GBP: uncertainty of Brexit still continuing
Sterling fell against the US dollar following the overnight developments surrounding the escalating tensions between the US and North Korea. With no data released from the UK, the safe flows to the US dollar were largely responsible for the movement in this currency pair.
Meanwhile, former chancellor Lord Darling has told the BBC that regulators must remain ‘very, very vigilant’ about the risks to the economy. This comes on the 10th anniversary of the 2007 global financial crash. He stated that ‘the lesson from 10 years ago is that something that starts as a small ripple in the water can become mountainous seas very quickly.’ Lord Darling went on to say that the ongoing Brexit situation was causing ‘massive uncertainty’.

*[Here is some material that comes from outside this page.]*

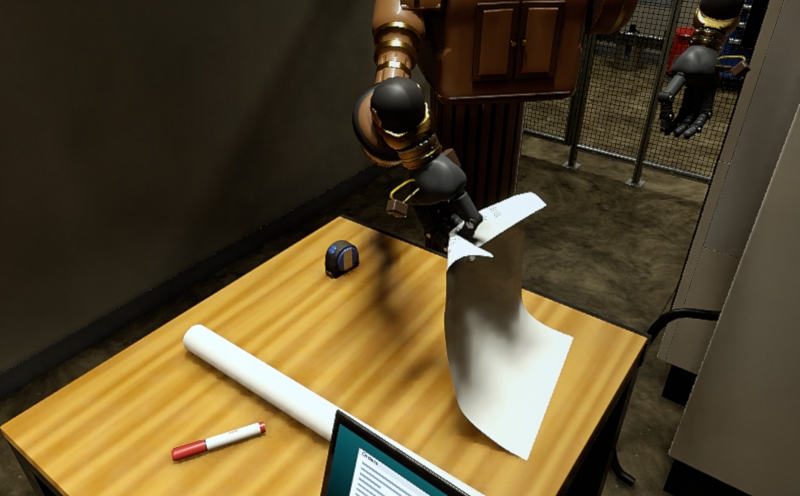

The main highlight for the rest of the week is the release of the UK manufacturing figures.
EUR: euro trades lower following geopolitical concerns
The euro continued to trade within a relatively tight range as only second tier data was released yesterday. The trade balances from Germany and France were released and both exceeded expectations.
The single currency did weaken slightly following the overnight developments surrounding Trump and North Korea, but as economic data has been fairly sparse this week, we expect the currency to continue moving within a tight range for the rest of the week.
Indeed, only the Italian trade balance and French production numbers will be hitting the wires today.
USD: world watching on as Trump continues to court controversy
The US dollar continued its steady increase against the pound yesterday as the pair continued to trade between 1.29 and the low 1.30 mark yesterday. Clear signs of underlying inflation pressures in the US supports a downside move towards 1.27 and 1.28.
However, current geopolitical developments and rising US-North Korea tensions could see the dollar remain stable, thereby limiting any material downside below 1.30 within the next few months. The fact is that nobody is too sure what is going to happen and how market sentiment will materialise. Several economists have suggested that traders are more worried than they are letting on, but this is pure speculation at this moment in time.
Today we have PPI and unemployment claims data from the US, but it is fair to say the world will be watching for any further Trump statements on the subject of North Korea, especially given that the US Secretary of State, Rex Tillerson urged calm. Whether Trump will toe the same line or assert his authority is anybody’s guess.